Therefore telling me that you're a moderate simply because you're at the centre of the current views in your country is saying that your perspective is very limited. This doesn't mean that your whole country is fanatical, but that your own personal wholesale condemnation of views that are actually more moderate than your own is.
Quote:I am pleased to hear you say that my claim doesn't apply to you. I look forward to seeing you expound on some of your favourite left-wing ideas, for helping the disadvantaged, etc., and how you would prefer to see them implemented.
I don't think this is at all worthwhile, see below.
Quote:As for my quote, did you mean to imply that you do not agree with the conservative sentiments I represented there, and that I've misjudged you? If so, I will be quite pleased to hear it.
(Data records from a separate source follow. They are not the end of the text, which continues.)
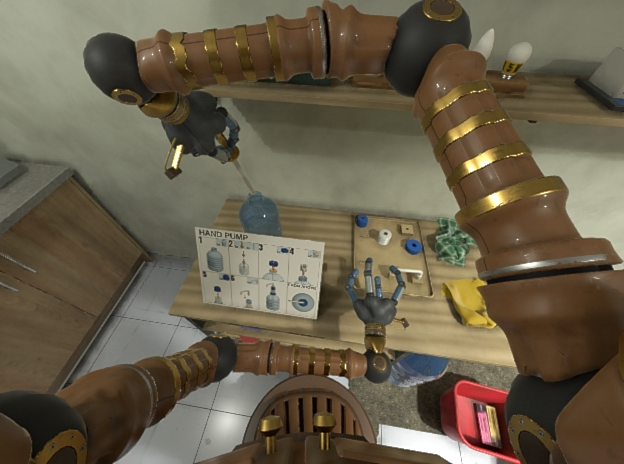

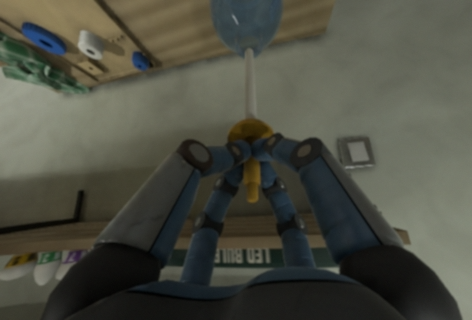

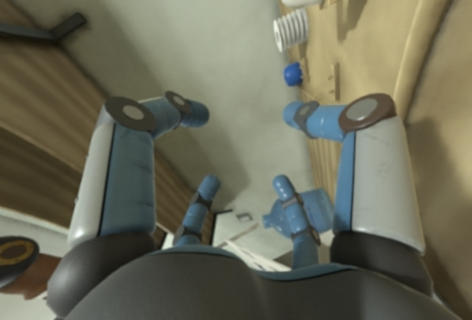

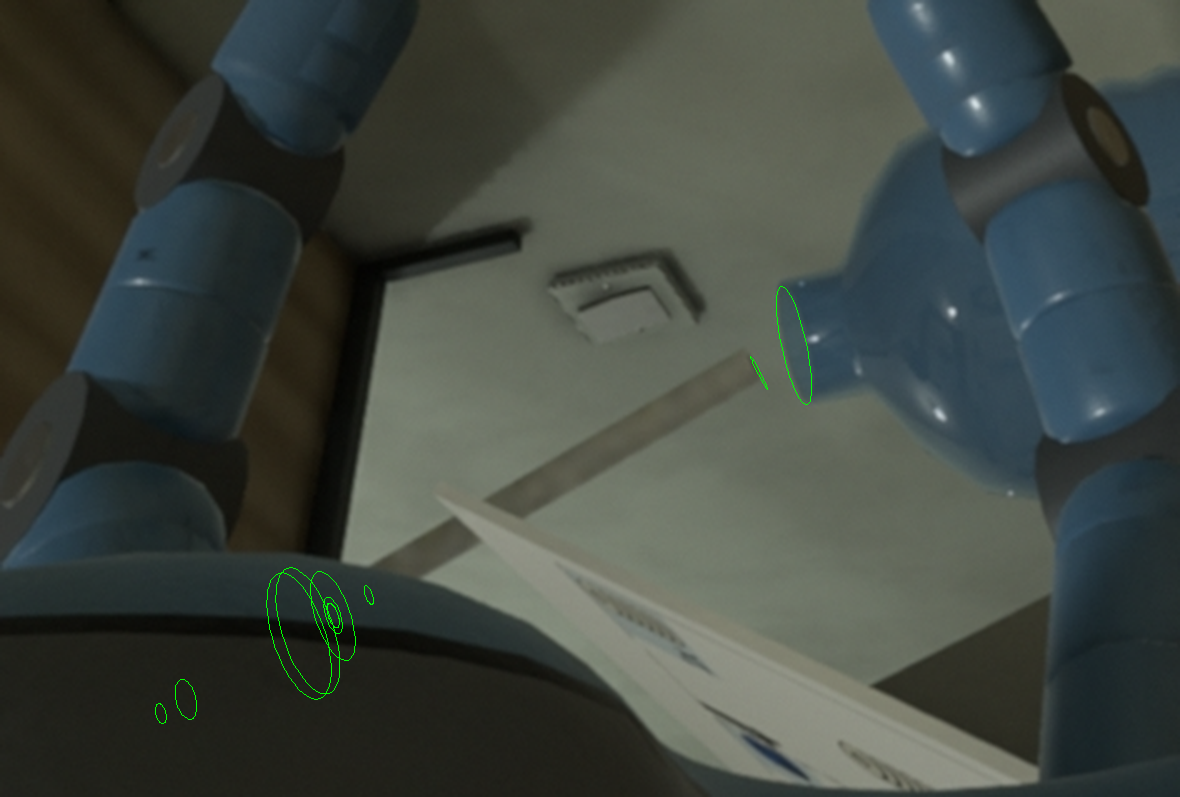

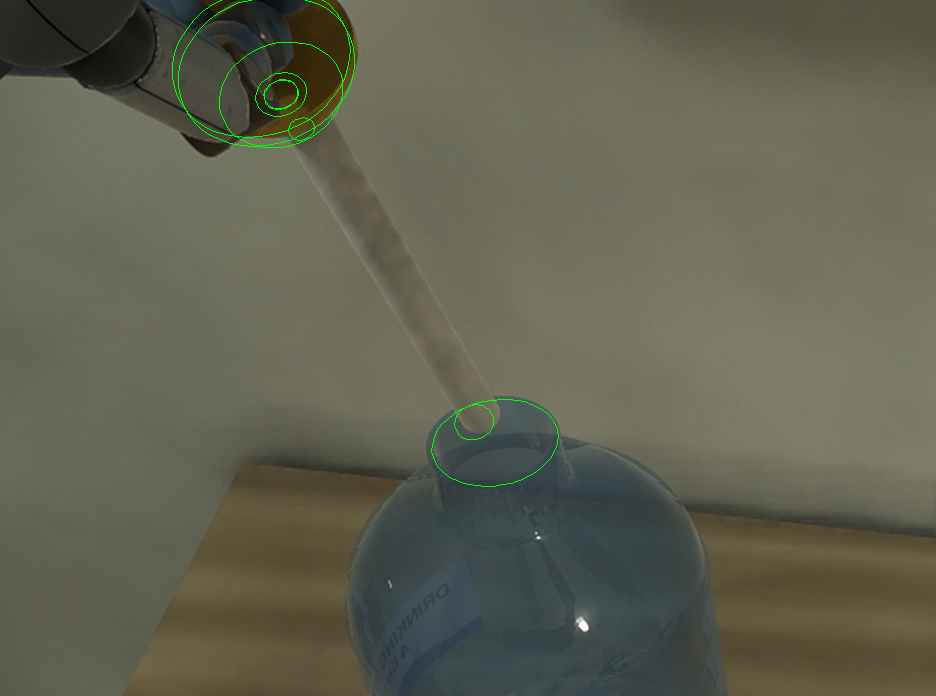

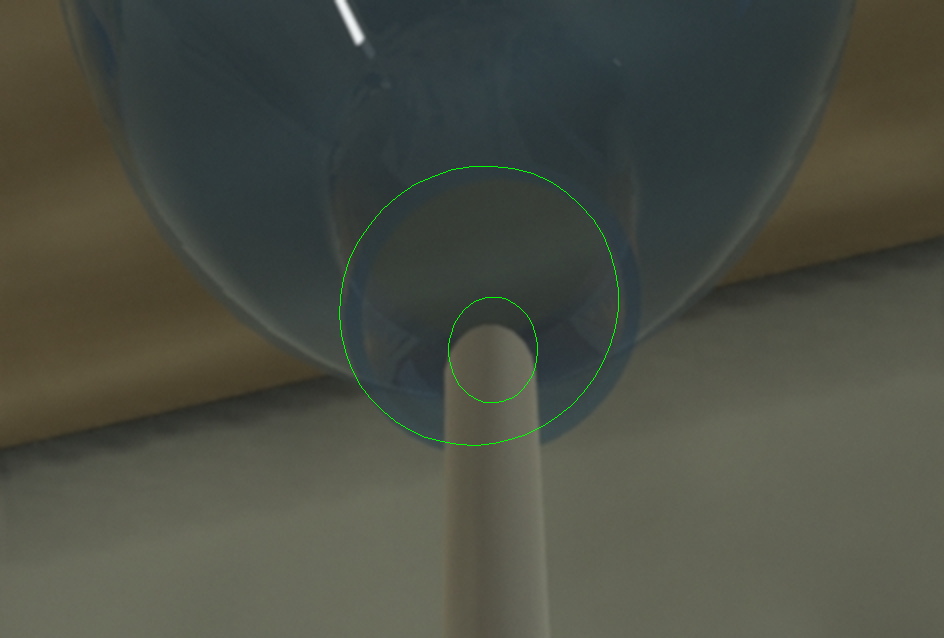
I think you terribly misjudge the USA conservatives because of your very strong bias. At the current moment, you've given a blanket that their policies are completely immoral, I deny that, and unless you want to make some particular effort here why should I find it worthwhile to continue down this path?
You have objected to my claim that people on the left as a rule don't think through their policies. In this thread, people have touched on many consequences arising because of this lack of thinking, examples include DACA leading to a crisis of thousands of children being smuggled across US Borders, the open borders in Europe causing all sorts of problems, no-go zones, immigrants bringing their practice of polygamy, the disastrous effects on the working class because of mass migration and free trade, and welfare creating a dependent class. And there are no shortage of additional examples that can be brought up.
You're a newbie at all this, don't know much about the topics of discussion, haven't thought much about the issues, and aren't making a serious effort at meaningful discussion. So as of now I don't see much point conversing with you on such issues.
July 12th, 2018, 06:52
(This post was last modified: July 12th, 2018, 07:01 by ipecac.)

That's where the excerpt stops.